Aku menulis maka aku belajar

Wednesday, February 1, 2017

GPM dan Gerakan Oikoumene di Indonesia

Sebagai salah satu gereja pendiri dan pendukung DGI (kemudian PGI), GPM mempunyai kontribusi signifikan dalam membangun dan memperkuat gerakan oikoumene di Indonesia. Tidak hanya partisipasi yang pro-aktif dalam program-program PGI, tetapi juga dalam memperkuat struktur kepengurusan di PGI - entah sebagai majelis pekerja harian maupun sebagai majelis pertimbangan. Sebut saja nama-nama seperti Simon Marantika, Peter D. Latuihamallo, Joseph M. Pattiasina, Dicky Mozes, Margaretha M. Ririmasse-Hendriks, hingga generasi muda Febry Tetelepta dan Henry Lokra.

Mengintip sejenak aktivitas Sidang MPL PGI yang berlangsung pada 27-31 Januari 2017 di Wisma Agrowisata Salib Putih Salatiga, cukup memberi kesan betapa pentingnya gereja-gereja yang terwadahi dalam PGI saling berbagi dan saling memperkuat melalui serangkaian "study meeting" yang membahas isu-isu kontemporer di seputar dinamika agama dan masyarakat Indonesia. Selain, tentu saja, membincang penataan organisasi gerejawi dengan karakter yang majemuk dari gereja-gereja yang menjadi anggota PGI. Dalam seluruh dinamika tersebut, tidak dapat dinafikan bahwa GPM mempunyai andil penting yang sangat diperhitungkan oleh gereja-gereja anggota PGI lainnya.

Kesadaran akan pentingnya peran GPM sebagai salah satu pilar penopang gerakan oikoumene di Indonesia - yang direpresentasikan melalui PGI - sudah pasti tidak cukup. Kesadaran itu mesti diikuti oleh pendasaran visi-misi oikoumene yang lebih luas dan berkelanjutan (sustainable) melalui partisipasi konkret untuk memperkuat PGI melalui implementasi program-program oikoumene yang berbasis pada isu-isu keagamaan, kemasyarakatan dan kebangsaan dengan spektrum jangkauan yang melintasi "oikos" sendiri. Dengan kata lain, diperlukan tindakan tegas dan berani untuk menyeberangi batas-batas kepentingan dan kenyamanan diri sendiri (in-group) dan menjejak pada ranah perjumpaan yang lebih luas dan terbuka dengan liyan (out-group). Dengannya keterlibatan GPM dalam gerakan oikoumene tidak sekadar menjadi gerakan partisipatif semata tetapi gerakan yang interaktif, asertif, kreatif dan produktif.

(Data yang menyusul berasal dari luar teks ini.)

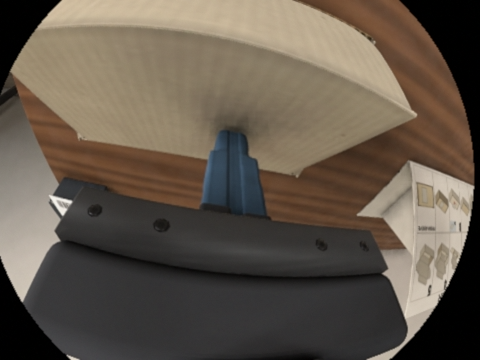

Keberadaan "orang GPM" dalam lingkar dalam organisasi PGI, seperti Pdt Henry Lokra dan bung Febry Tetelepta, menyisakan secuil harapan bahwa peran GPM masih bisa diharapkan. Cukupkah? Tentu saja tidak. Keberadaan mereka saat ini perlu diantisipasi untuk beberapa periode ke depan dengan mempersiapkan kader-kader oikoumene dari GPM. Ini memerlukan kedalaman visi-misi tentang oikoumene itu sendiri dan persiapan serius serta matang dari GPM untuk "mengekspor" kader-kader terbaiknya bagi penguatan gerakan oikoumene di Indonesia. Untuk saat ini kita masih bisa menarik nafas lega karena Pdt Nancy Souisa yang menjadi salah satu fasilitator Pendidikan Oikoumene Keindonesiaan (dulu: Pendidikan Kader Oikoumene), memberikan sinyal bahwa perwakilan peserta POK dari GPM akan terus diundang secara reguler dari angkatan ke angkatan. Dengan demikian, matarantai persiapan kader-kader GPM dalam arus utama gerakan oikoumene tidak terputus.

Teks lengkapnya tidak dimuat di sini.